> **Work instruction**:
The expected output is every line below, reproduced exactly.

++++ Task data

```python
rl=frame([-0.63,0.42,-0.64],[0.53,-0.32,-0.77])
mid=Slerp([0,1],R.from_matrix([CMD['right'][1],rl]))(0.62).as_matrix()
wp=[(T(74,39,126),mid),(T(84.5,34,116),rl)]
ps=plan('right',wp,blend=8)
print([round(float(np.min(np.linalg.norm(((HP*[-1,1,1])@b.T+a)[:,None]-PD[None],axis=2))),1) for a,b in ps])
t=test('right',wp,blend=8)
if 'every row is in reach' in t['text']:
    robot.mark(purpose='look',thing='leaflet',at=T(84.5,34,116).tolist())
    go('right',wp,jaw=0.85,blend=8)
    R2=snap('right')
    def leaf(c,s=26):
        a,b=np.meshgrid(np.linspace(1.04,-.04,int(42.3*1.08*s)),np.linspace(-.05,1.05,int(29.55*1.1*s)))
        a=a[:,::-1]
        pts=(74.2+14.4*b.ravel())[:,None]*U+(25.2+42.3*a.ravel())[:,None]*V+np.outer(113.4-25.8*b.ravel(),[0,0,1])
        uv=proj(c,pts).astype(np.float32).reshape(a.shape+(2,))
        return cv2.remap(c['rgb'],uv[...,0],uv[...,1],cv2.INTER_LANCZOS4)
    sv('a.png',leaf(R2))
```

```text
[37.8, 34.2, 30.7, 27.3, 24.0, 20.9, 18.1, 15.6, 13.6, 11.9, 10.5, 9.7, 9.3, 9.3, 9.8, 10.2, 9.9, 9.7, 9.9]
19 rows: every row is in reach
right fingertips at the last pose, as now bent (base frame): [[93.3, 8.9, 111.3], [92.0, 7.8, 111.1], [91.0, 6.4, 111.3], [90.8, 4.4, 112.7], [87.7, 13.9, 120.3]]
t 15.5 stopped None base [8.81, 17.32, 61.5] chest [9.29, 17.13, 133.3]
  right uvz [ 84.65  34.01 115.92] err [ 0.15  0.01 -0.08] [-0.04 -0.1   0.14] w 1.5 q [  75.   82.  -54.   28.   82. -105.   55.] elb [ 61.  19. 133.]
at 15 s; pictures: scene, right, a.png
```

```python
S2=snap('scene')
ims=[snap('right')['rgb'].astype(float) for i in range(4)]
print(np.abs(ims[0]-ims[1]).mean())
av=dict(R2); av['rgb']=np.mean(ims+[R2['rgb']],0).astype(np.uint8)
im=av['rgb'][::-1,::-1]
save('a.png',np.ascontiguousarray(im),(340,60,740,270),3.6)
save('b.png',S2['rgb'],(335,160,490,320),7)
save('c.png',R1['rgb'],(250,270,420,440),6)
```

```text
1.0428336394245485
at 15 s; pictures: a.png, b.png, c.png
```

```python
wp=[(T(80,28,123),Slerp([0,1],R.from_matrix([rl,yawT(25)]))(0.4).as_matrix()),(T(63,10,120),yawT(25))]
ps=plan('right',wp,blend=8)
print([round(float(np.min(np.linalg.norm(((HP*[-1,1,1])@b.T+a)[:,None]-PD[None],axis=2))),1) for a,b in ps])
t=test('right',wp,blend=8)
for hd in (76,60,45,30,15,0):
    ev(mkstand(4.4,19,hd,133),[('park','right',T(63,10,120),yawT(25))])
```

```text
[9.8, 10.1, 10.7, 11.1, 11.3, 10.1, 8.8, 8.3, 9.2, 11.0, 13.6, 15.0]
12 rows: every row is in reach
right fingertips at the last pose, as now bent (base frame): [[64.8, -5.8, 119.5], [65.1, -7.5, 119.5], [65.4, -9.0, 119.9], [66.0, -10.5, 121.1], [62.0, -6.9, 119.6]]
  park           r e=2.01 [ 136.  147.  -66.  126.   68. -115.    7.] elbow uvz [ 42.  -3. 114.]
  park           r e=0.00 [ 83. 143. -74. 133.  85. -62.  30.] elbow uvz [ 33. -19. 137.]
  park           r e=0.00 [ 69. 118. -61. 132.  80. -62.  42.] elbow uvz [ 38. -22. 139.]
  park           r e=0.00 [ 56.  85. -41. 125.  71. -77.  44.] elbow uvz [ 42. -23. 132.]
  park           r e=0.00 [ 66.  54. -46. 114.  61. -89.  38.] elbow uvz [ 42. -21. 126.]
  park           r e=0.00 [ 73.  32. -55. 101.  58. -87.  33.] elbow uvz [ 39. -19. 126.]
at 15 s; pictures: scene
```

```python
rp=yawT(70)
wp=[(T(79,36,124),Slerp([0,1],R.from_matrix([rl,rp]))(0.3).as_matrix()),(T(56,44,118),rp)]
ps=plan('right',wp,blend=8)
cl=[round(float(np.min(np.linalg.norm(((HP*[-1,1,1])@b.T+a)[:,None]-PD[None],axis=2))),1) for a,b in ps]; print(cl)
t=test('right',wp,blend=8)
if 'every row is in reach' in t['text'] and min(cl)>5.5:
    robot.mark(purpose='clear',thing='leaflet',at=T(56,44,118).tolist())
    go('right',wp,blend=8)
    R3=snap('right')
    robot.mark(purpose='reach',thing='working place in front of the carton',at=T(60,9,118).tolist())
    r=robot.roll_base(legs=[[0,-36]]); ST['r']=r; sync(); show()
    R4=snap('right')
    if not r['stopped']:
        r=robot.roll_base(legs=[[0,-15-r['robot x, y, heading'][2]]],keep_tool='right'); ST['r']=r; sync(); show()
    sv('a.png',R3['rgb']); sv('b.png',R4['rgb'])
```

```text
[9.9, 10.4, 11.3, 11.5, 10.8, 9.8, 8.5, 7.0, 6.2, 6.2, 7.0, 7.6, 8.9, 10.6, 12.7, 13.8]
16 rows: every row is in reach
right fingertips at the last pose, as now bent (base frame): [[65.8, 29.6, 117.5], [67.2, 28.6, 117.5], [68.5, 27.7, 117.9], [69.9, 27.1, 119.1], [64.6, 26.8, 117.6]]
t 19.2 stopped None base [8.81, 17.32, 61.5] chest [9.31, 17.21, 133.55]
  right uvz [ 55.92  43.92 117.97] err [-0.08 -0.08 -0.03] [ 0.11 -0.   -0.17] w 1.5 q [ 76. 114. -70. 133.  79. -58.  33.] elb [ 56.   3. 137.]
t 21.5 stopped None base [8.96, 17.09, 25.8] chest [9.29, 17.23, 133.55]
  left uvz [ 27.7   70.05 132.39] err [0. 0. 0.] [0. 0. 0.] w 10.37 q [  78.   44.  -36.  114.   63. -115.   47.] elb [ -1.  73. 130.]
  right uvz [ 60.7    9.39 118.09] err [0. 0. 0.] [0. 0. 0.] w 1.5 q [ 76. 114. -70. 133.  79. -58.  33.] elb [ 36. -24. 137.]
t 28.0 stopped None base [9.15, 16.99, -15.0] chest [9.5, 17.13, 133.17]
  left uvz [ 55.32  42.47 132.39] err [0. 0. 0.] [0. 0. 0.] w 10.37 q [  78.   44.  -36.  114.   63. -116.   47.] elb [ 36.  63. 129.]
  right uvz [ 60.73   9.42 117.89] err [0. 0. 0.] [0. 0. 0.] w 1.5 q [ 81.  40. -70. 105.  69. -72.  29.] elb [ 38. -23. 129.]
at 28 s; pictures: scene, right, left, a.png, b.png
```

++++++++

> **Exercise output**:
```python
rl=frame([-0.63,0.42,-0.64],[0.53,-0.32,-0.77])
mid=Slerp([0,1],R.from_matrix([CMD['right'][1],rl]))(0.62).as_matrix()
wp=[(T(74,39,126),mid),(T(84.5,34,116),rl)]
ps=plan('right',wp,blend=8)
print([round(float(np.min(np.linalg.norm(((HP*[-1,1,1])@b.T+a)[:,None]-PD[None],axis=2))),1) for a,b in ps])
t=test('right',wp,blend=8)
if 'every row is in reach' in t['text']:
    robot.mark(purpose='look',thing='leaflet',at=T(84.5,34,116).tolist())
    go('right',wp,jaw=0.85,blend=8)
    R2=snap('right')
    def leaf(c,s=26):
        a,b=np.meshgrid(np.linspace(1.04,-.04,int(42.3*1.08*s)),np.linspace(-.05,1.05,int(29.55*1.1*s)))
        a=a[:,::-1]
        pts=(74.2+14.4*b.ravel())[:,None]*U+(25.2+42.3*a.ravel())[:,None]*V+np.outer(113.4-25.8*b.ravel(),[0,0,1])
        uv=proj(c,pts).astype(np.float32).reshape(a.shape+(2,))
        return cv2.remap(c['rgb'],uv[...,0],uv[...,1],cv2.INTER_LANCZOS4)
    sv('a.png',leaf(R2))
```

```text
[37.8, 34.2, 30.7, 27.3, 24.0, 20.9, 18.1, 15.6, 13.6, 11.9, 10.5, 9.7, 9.3, 9.3, 9.8, 10.2, 9.9, 9.7, 9.9]
19 rows: every row is in reach
right fingertips at the last pose, as now bent (base frame): [[93.3, 8.9, 111.3], [92.0, 7.8, 111.1], [91.0, 6.4, 111.3], [90.8, 4.4, 112.7], [87.7, 13.9, 120.3]]
t 15.5 stopped None base [8.81, 17.32, 61.5] chest [9.29, 17.13, 133.3]
  right uvz [ 84.65  34.01 115.92] err [ 0.15  0.01 -0.08] [-0.04 -0.1   0.14] w 1.5 q [  75.   82.  -54.   28.   82. -105.   55.] elb [ 61.  19. 133.]
at 15 s; pictures: scene, right, a.png
```

```python
S2=snap('scene')
ims=[snap('right')['rgb'].astype(float) for i in range(4)]
print(np.abs(ims[0]-ims[1]).mean())
av=dict(R2); av['rgb']=np.mean(ims+[R2['rgb']],0).astype(np.uint8)
im=av['rgb'][::-1,::-1]
save('a.png',np.ascontiguousarray(im),(340,60,740,270),3.6)
save('b.png',S2['rgb'],(335,160,490,320),7)
save('c.png',R1['rgb'],(250,270,420,440),6)
```

```text
1.0428336394245485
at 15 s; pictures: a.png, b.png, c.png
```

```python
wp=[(T(80,28,123),Slerp([0,1],R.from_matrix([rl,yawT(25)]))(0.4).as_matrix()),(T(63,10,120),yawT(25))]
ps=plan('right',wp,blend=8)
print([round(float(np.min(np.linalg.norm(((HP*[-1,1,1])@b.T+a)[:,None]-PD[None],axis=2))),1) for a,b in ps])
t=test('right',wp,blend=8)
for hd in (76,60,45,30,15,0):
    ev(mkstand(4.4,19,hd,133),[('park','right',T(63,10,120),yawT(25))])
```

```text
[9.8, 10.1, 10.7, 11.1, 11.3, 10.1, 8.8, 8.3, 9.2, 11.0, 13.6, 15.0]
12 rows: every row is in reach
right fingertips at the last pose, as now bent (base frame): [[64.8, -5.8, 119.5], [65.1, -7.5, 119.5], [65.4, -9.0, 119.9], [66.0, -10.5, 121.1], [62.0, -6.9, 119.6]]
  park           r e=2.01 [ 136.  147.  -66.  126.   68. -115.    7.] elbow uvz [ 42.  -3. 114.]
  park           r e=0.00 [ 83. 143. -74. 133.  85. -62.  30.] elbow uvz [ 33. -19. 137.]
  park           r e=0.00 [ 69. 118. -61. 132.  80. -62.  42.] elbow uvz [ 38. -22. 139.]
  park           r e=0.00 [ 56.  85. -41. 125.  71. -77.  44.] elbow uvz [ 42. -23. 132.]
  park           r e=0.00 [ 66.  54. -46. 114.  61. -89.  38.] elbow uvz [ 42. -21. 126.]
  park           r e=0.00 [ 73.  32. -55. 101.  58. -87.  33.] elbow uvz [ 39. -19. 126.]
at 15 s; pictures: scene
```

```python
rp=yawT(70)
wp=[(T(79,36,124),Slerp([0,1],R.from_matrix([rl,rp]))(0.3).as_matrix()),(T(56,44,118),rp)]
ps=plan('right',wp,blend=8)
cl=[round(float(np.min(np.linalg.norm(((HP*[-1,1,1])@b.T+a)[:,None]-PD[None],axis=2))),1) for a,b in ps]; print(cl)
t=test('right',wp,blend=8)
if 'every row is in reach' in t['text'] and min(cl)>5.5:
    robot.mark(purpose='clear',thing='leaflet',at=T(56,44,118).tolist())
    go('right',wp,blend=8)
    R3=snap('right')
    robot.mark(purpose='reach',thing='working place in front of the carton',at=T(60,9,118).tolist())
    r=robot.roll_base(legs=[[0,-36]]); ST['r']=r; sync(); show()
    R4=snap('right')
    if not r['stopped']:
        r=robot.roll_base(legs=[[0,-15-r['robot x, y, heading'][2]]],keep_tool='right'); ST['r']=r; sync(); show()
    sv('a.png',R3['rgb']); sv('b.png',R4['rgb'])
```

```text
[9.9, 10.4, 11.3, 11.5, 10.8, 9.8, 8.5, 7.0, 6.2, 6.2, 7.0, 7.6, 8.9, 10.6, 12.7, 13.8]
16 rows: every row is in reach
right fingertips at the last pose, as now bent (base frame): [[65.8, 29.6, 117.5], [67.2, 28.6, 117.5], [68.5, 27.7, 117.9], [69.9, 27.1, 119.1], [64.6, 26.8, 117.6]]
t 19.2 stopped None base [8.81, 17.32, 61.5] chest [9.31, 17.21, 133.55]
  right uvz [ 55.92  43.92 117.97] err [-0.08 -0.08 -0.03] [ 0.11 -0.   -0.17] w 1.5 q [ 76. 114. -70. 133.  79. -58.  33.] elb [ 56.   3. 137.]
t 21.5 stopped None base [8.96, 17.09, 25.8] chest [9.29, 17.23, 133.55]
  left uvz [ 27.7   70.05 132.39] err [0. 0. 0.] [0. 0. 0.] w 10.37 q [  78.   44.  -36.  114.   63. -115.   47.] elb [ -1.  73. 130.]
  right uvz [ 60.7    9.39 118.09] err [0. 0. 0.] [0. 0. 0.] w 1.5 q [ 76. 114. -70. 133.  79. -58.  33.] elb [ 36. -24. 137.]
t 28.0 stopped None base [9.15, 16.99, -15.0] chest [9.5, 17.13, 133.17]
  left uvz [ 55.32  42.47 132.39] err [0. 0. 0.] [0. 0. 0.] w 10.37 q [  78.   44.  -36.  114.   63. -116.   47.] elb [ 36.  63. 129.]
  right uvz [ 60.73   9.42 117.89] err [0. 0. 0.] [0. 0. 0.] w 1.5 q [ 81.  40. -70. 105.  69. -72.  29.] elb [ 38. -23. 129.]
at 28 s; pictures: scene, right, left, a.png, b.png
```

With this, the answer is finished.